With only 90 days to go until Brexit, the Conservative Party's majority in Parliament has dropped to just one, while Trump has pledged new tariffs.

Centtrip: Speaker Bercow delays vote on Brexit deal

Sterling dropped to a 30-month low against the Dollar due to persistent worries about a no-deal Brexit and a cut in the Bank of England’s GDP growth forecast from 1.5 per cent to 1.3 per cent yesterday, 1 August. The Monetary Policy Committee (MPC) agreed unanimously to keep interest rates on hold, in what was something of a non-event from the BoE.

The Pound briefly bounced back from the 30-month low, before sliding again and ending the day down 0.2 per cent lower at 1.2103. Sterling has recently plummeted on the increasing likelihood that Britain will exit the European Union without a deal, and has been down 2.3 per cent this week – its biggest weekly decline since October 2017.

In the US, President Donald Trump broke a truce in the Sino-US trade war last night after saying he would impose an additional 10 per cent tariff on $300 billion’s worth of Chinese imports on 1 September. US negotiators have just returned from trade talks in Shanghai, where, as some reports suggested, China failed to agree to buy large quantities of US agricultural products as promised.

Trump’s surprise announcement sent shockwaves through global financial markets and wiped out the Dollar’s recent rally against the Yen, which surged to a five-week high versus the former at 106.86 and a two-and-a-half-year peak against the Pound overnight at 129.35.

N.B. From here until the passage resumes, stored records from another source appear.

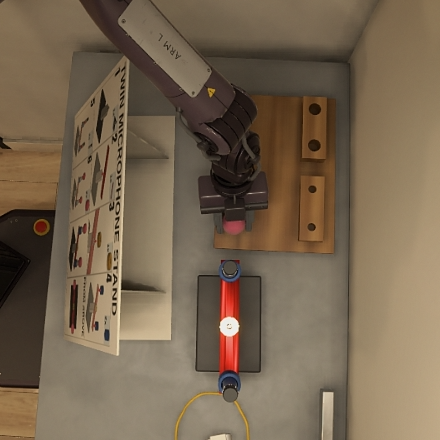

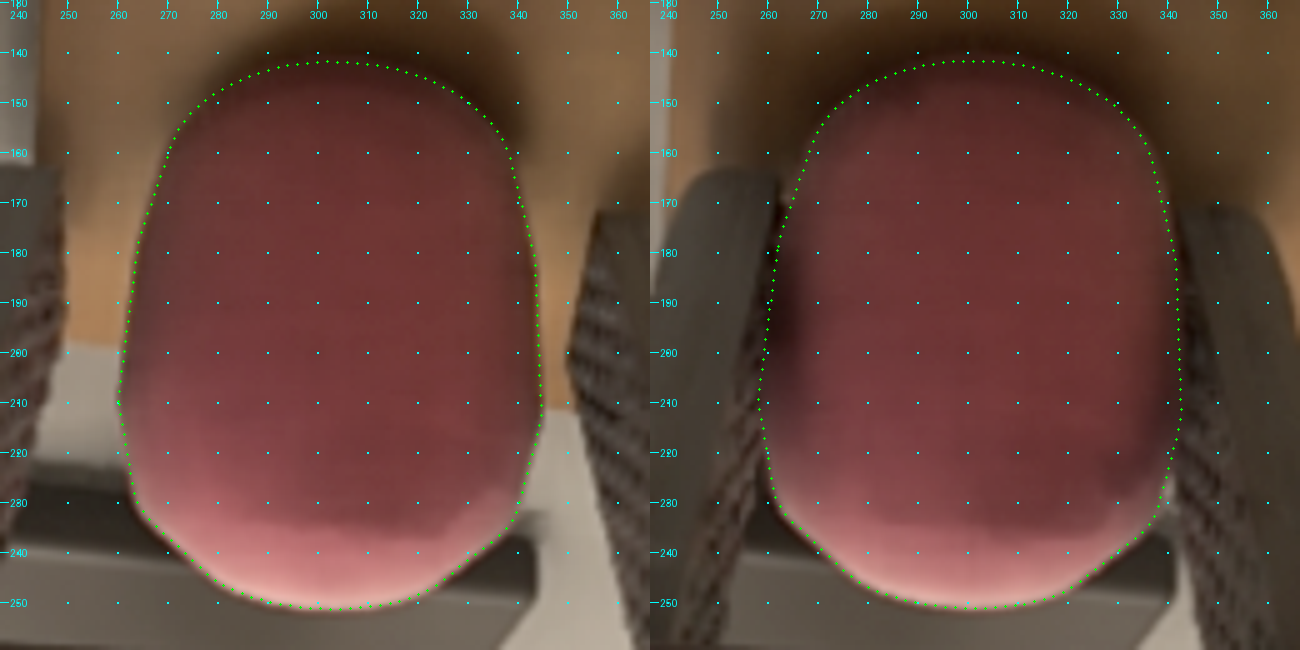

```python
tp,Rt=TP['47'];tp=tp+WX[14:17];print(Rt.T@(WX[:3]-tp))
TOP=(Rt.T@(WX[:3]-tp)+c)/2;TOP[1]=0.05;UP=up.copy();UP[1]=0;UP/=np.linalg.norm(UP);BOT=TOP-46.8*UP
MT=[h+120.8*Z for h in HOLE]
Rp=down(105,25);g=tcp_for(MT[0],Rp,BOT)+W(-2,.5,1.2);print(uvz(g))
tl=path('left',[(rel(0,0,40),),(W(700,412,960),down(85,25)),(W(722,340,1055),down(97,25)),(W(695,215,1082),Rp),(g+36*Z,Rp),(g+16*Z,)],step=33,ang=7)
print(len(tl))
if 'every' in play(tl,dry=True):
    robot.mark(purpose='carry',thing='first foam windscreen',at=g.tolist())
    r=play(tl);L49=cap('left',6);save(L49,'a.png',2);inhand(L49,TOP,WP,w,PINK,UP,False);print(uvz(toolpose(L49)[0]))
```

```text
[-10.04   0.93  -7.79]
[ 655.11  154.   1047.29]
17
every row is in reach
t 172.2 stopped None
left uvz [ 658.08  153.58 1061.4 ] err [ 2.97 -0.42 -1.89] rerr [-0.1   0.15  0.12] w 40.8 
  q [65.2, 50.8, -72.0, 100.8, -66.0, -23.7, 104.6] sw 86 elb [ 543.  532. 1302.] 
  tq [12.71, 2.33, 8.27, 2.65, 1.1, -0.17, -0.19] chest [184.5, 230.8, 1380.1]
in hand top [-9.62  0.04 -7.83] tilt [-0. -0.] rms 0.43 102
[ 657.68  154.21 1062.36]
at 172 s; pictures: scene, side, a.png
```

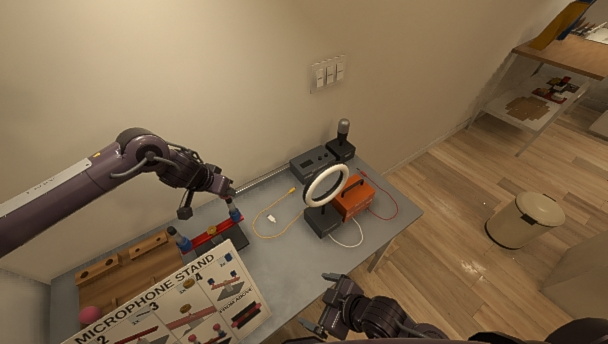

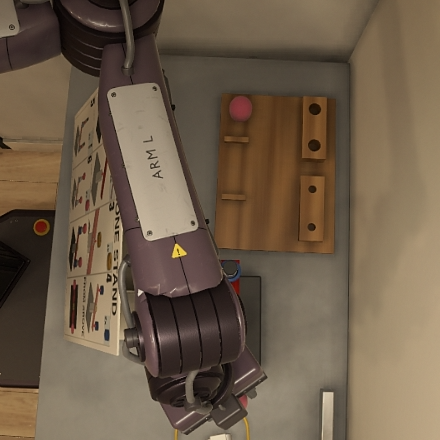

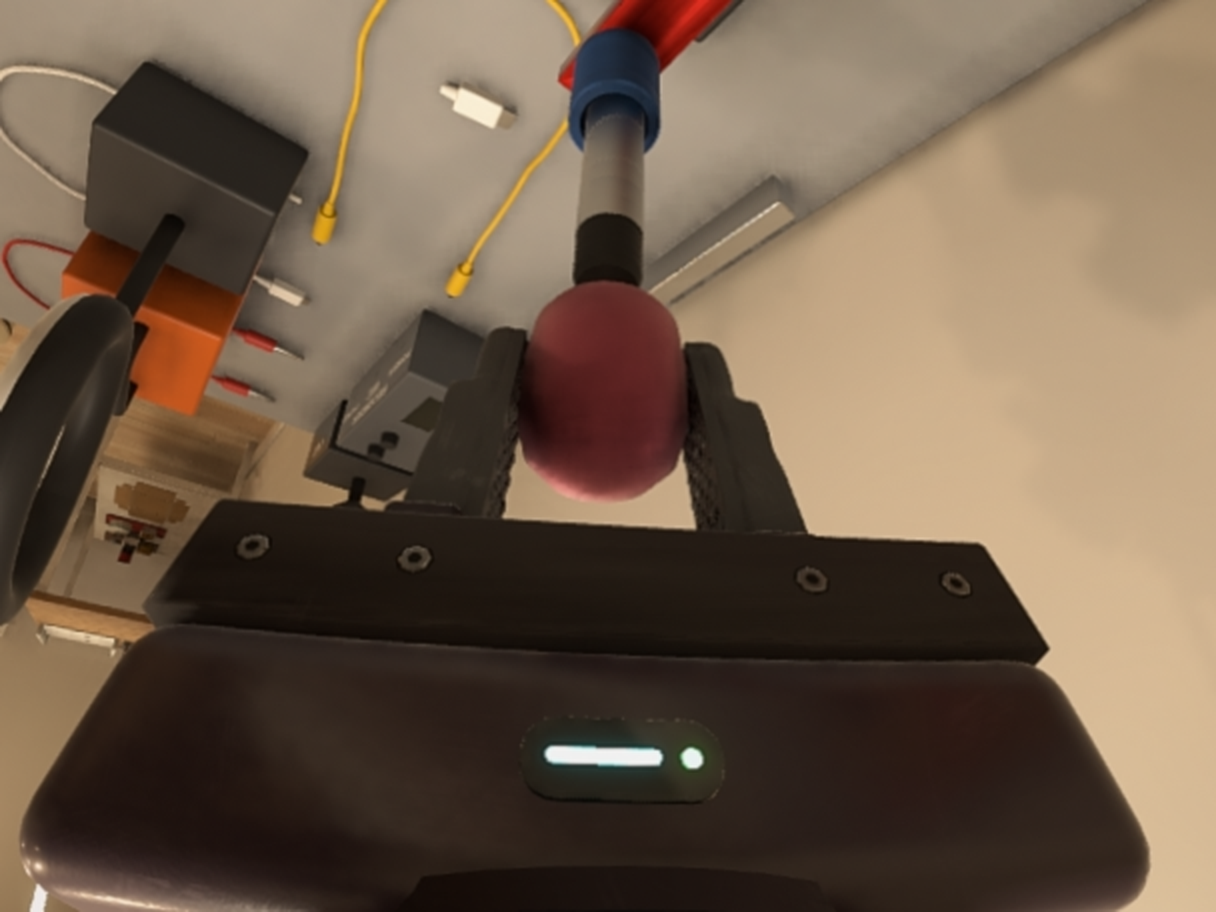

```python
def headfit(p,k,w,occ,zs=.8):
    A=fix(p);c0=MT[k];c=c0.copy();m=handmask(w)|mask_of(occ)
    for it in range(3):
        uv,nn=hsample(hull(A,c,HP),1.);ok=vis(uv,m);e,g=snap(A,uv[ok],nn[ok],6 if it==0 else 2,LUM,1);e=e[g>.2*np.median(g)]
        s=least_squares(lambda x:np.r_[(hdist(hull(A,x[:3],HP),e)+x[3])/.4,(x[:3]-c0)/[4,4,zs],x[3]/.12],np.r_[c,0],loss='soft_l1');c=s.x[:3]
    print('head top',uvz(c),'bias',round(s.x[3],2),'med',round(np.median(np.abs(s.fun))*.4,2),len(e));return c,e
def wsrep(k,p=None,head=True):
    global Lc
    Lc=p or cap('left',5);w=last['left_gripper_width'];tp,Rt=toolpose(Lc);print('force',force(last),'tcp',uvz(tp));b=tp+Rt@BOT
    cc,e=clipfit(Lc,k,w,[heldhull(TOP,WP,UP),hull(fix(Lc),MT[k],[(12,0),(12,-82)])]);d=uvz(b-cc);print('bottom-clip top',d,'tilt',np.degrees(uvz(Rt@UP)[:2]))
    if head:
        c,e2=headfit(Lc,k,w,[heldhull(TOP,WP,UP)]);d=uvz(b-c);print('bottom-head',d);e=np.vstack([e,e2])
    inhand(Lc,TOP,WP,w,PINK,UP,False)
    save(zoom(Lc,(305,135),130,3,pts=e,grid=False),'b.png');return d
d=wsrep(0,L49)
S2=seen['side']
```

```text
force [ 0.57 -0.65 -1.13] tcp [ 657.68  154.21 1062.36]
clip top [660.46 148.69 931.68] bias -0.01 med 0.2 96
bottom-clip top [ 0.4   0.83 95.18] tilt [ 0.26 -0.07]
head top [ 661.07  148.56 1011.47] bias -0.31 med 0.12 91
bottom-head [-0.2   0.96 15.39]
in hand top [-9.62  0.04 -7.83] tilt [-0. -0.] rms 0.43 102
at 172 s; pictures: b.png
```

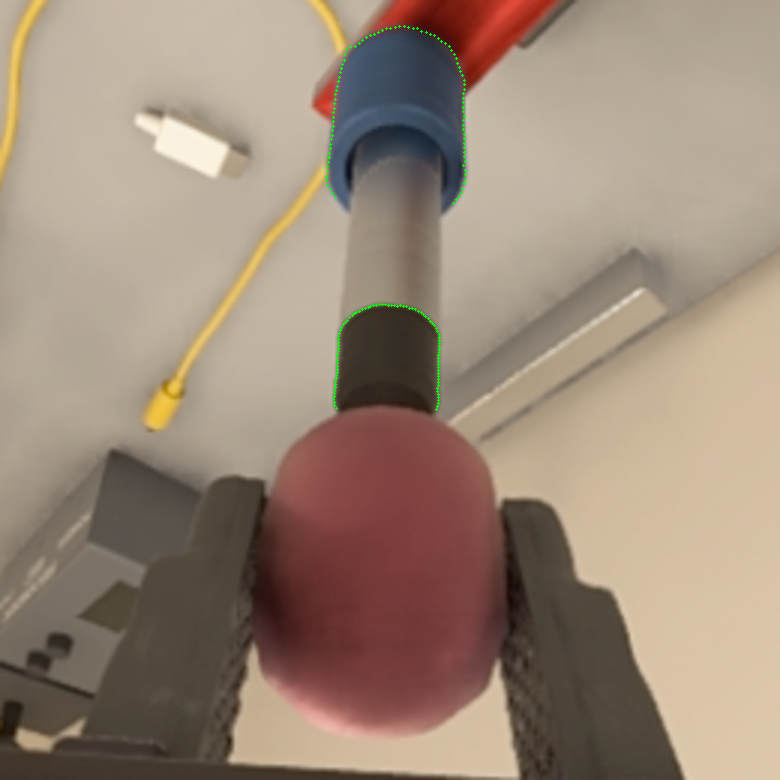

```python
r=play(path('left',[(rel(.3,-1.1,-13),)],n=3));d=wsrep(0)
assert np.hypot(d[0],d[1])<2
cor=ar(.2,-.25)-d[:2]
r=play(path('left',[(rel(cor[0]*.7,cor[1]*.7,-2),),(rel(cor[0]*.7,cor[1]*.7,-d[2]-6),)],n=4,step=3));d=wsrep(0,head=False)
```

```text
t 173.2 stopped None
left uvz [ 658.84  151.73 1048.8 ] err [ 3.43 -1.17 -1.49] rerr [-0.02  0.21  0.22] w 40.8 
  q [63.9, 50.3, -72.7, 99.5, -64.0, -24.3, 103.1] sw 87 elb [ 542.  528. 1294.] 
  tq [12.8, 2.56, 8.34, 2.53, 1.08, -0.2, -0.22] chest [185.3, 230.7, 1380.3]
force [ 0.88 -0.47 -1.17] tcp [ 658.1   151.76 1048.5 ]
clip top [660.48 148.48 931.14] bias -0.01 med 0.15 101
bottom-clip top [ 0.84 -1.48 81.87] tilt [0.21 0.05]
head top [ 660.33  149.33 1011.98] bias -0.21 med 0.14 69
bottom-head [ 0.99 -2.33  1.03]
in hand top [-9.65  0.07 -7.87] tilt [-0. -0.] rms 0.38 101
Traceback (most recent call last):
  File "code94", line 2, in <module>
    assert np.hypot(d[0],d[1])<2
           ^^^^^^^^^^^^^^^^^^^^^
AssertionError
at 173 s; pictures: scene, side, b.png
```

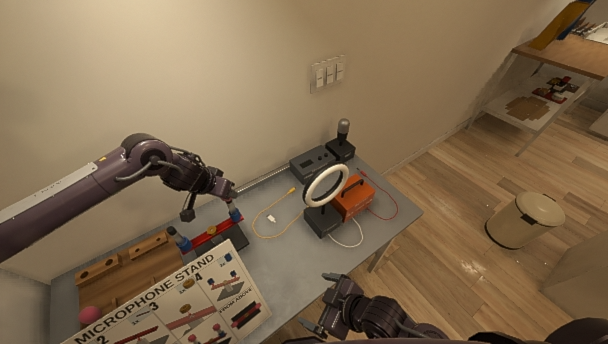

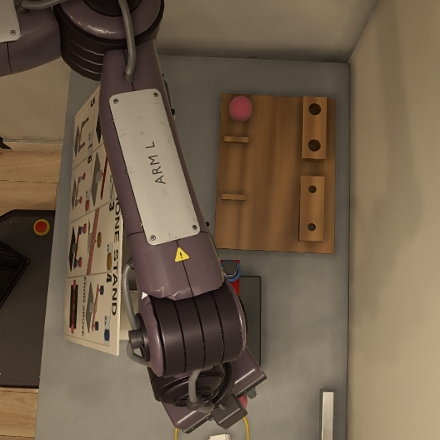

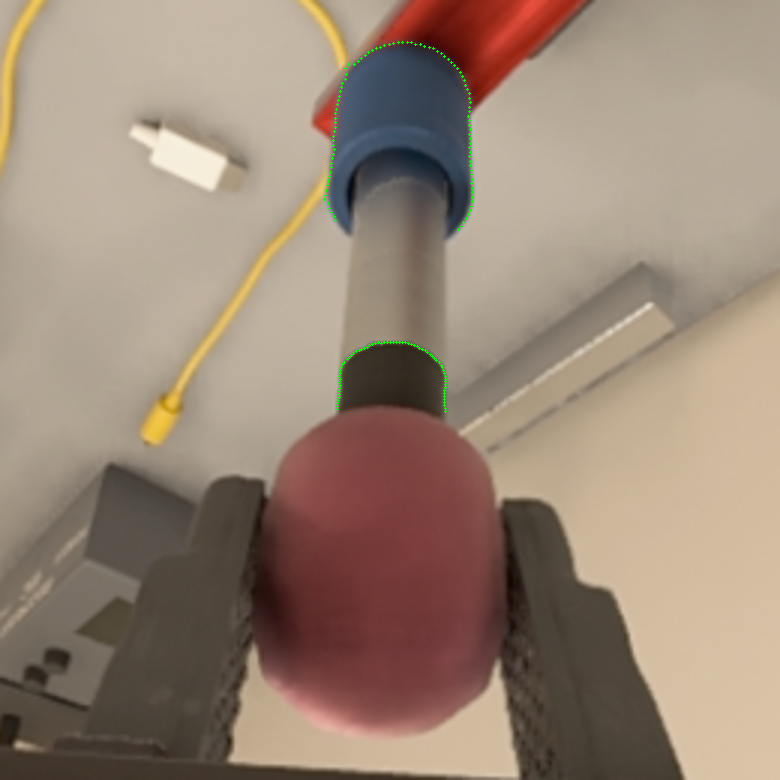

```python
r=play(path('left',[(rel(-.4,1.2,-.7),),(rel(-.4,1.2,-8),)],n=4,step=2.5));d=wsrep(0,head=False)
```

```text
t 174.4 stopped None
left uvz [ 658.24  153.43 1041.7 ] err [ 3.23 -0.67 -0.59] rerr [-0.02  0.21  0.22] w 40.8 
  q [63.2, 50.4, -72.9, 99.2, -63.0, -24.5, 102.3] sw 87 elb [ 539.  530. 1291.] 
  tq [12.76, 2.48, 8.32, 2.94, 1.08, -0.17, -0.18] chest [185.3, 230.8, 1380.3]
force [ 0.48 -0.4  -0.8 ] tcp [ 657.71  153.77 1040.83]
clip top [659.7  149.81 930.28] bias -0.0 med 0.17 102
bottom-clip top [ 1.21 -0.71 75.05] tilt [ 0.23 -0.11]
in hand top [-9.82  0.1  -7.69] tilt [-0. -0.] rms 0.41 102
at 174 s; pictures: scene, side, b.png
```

This latest development in the tit-for-tat between the world’s two largest economies threatens to bring further volatility in stocks and bond yields, and subsequently the greenback and commodity-based currencies that trade with China, such as Australia.

Fed fund futures are forecasting a further US interest rate cut in September at an increased 81.9 per cent as it is becoming more likely that the Fed will have to take more action to ease pressure on the domestic economy.

Today, the US will release the latest non-farm payroll data. It is expected that 164,000 new jobs were created in July – a sharp drop from the previous reading of 224,000. This tier-one data is usually scrutinised as a leading indicator of economic health. However, given the current picture outside of fundamental data, today’s release could become another non-event. The release is due out at 13:30 (GMT) along with the unemployment and average earning data. UK construction Purchasing Manger’s Index (PMI) will kick off the day at 09:30.